Solana (SOL) extended its recovery on Wednesday, rising above the 50-day Exponential Moving Average (EMA) after gaining nearly 4% in the previous session.

The rebound comes as a result of a shift in sentiment in the cryptocurrency market encouraging new participation, while institutional investors remain cautious despite the market’s highs.

Merchants return to Solana in the future

Recent data shows that investors are becoming more optimistic about Solana’s short-term outlook.

According to CoinGlassSOL’s open interest has remained stable at around $4.91 billion over the past 24 hours, indicating that traders are maintaining existing positions rather than exiting the market.

Meanwhile, futures sales jumped 15% to about $6.90 billion, reflecting strong market activity and continued expansion of the space.

In addition to the positive sentiment, Solana’s currency remains in a positive zone of about 0.0040%, which means that traders are willing to pay more to maintain long positions-a sign that the bullish sentiment is strengthening among traders.

Although business activities have progressed, the importance of organizations has not shown the same strength.

Data from SoSoValue shows this Solana Exchange-traded funds (ETFs) posted two consecutive quarters of sales with zero net income this week.

The lack of new ETFs suggests that traditional investors are taking a wait-and-see approach even with recent cryptocurrency prices.

This difference between commercial interest and institutional caution may affect the sustainability of Solana’s recovery.

Solana price analysis: $81.50 is still the most important level

From a technical perspective, Solana strengthened after retrieving its 50-day EMA at $76.82.

The indicator is also trading above the 50% Fibonacci retracement level at $76.92, tested from lows between $98.41 and $60.13, encouraging a short-term correction.

However, SOL continues to face significant resistance from the lows near $81.50, while the 200-day EMA at $94.52 remains a major long-term barrier.

A firm daily close above $81.50 would confirm the trend’s downside and could lead to resistance at $88.56 and the 200-day EMA at $94.52.

Technical indicators show that the growth rate is slowing.
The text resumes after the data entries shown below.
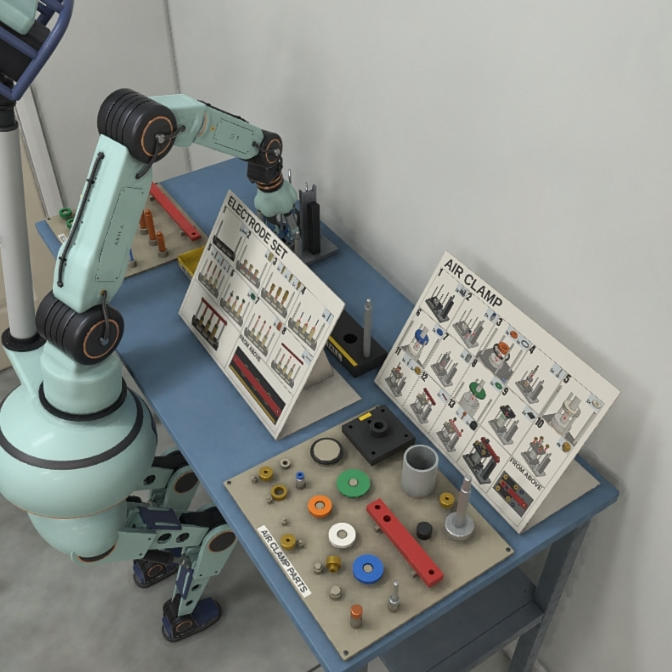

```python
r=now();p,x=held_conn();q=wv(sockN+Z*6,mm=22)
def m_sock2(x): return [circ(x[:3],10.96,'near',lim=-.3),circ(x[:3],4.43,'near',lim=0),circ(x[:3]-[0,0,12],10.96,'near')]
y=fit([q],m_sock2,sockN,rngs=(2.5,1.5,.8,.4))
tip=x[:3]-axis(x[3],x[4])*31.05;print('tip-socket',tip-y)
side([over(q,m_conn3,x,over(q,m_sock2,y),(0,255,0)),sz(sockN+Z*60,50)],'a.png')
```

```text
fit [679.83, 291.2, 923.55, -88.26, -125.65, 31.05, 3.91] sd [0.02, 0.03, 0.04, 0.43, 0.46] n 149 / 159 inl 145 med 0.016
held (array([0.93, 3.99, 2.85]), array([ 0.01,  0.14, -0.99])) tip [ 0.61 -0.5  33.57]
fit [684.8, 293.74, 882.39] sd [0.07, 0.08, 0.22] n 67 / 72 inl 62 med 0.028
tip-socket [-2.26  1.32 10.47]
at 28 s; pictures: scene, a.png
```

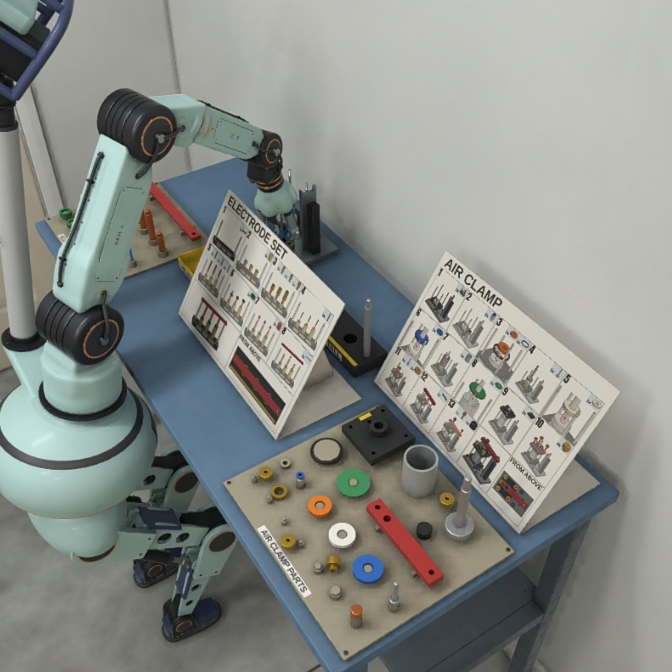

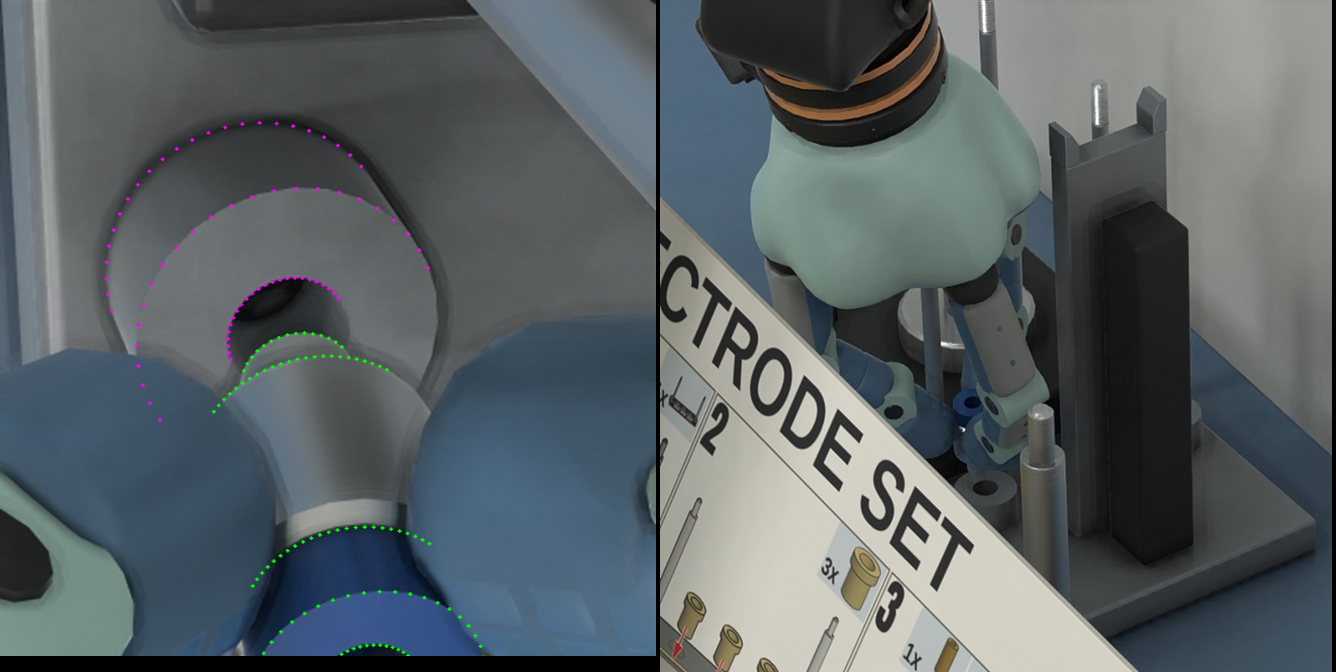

The Relative Strength Index (RSI) hovers around 54, indicating slight buying pressure without entering overbought territory.

Meanwhile, the Moving Average Convergence Divergence (MACD) is approaching a strong convergence near its signal line, indicating neutrality that could support the upside if buying continues.

SOL/USD 4H Chart

If Solana faces new pressure to sell, traders can watch the following sectors:

  • 50-day EMA: $76.82
  • Previous high line: $68.88
  • Discount: $60.13

A hold above the 50-day EMA would help sustain the current recovery, while a break below could signal SOL to return to lower support areas.

A note Solana retraces the 50-day EMA as bulls look for a breakout above $81.50 appeared for the first time CoinJournal.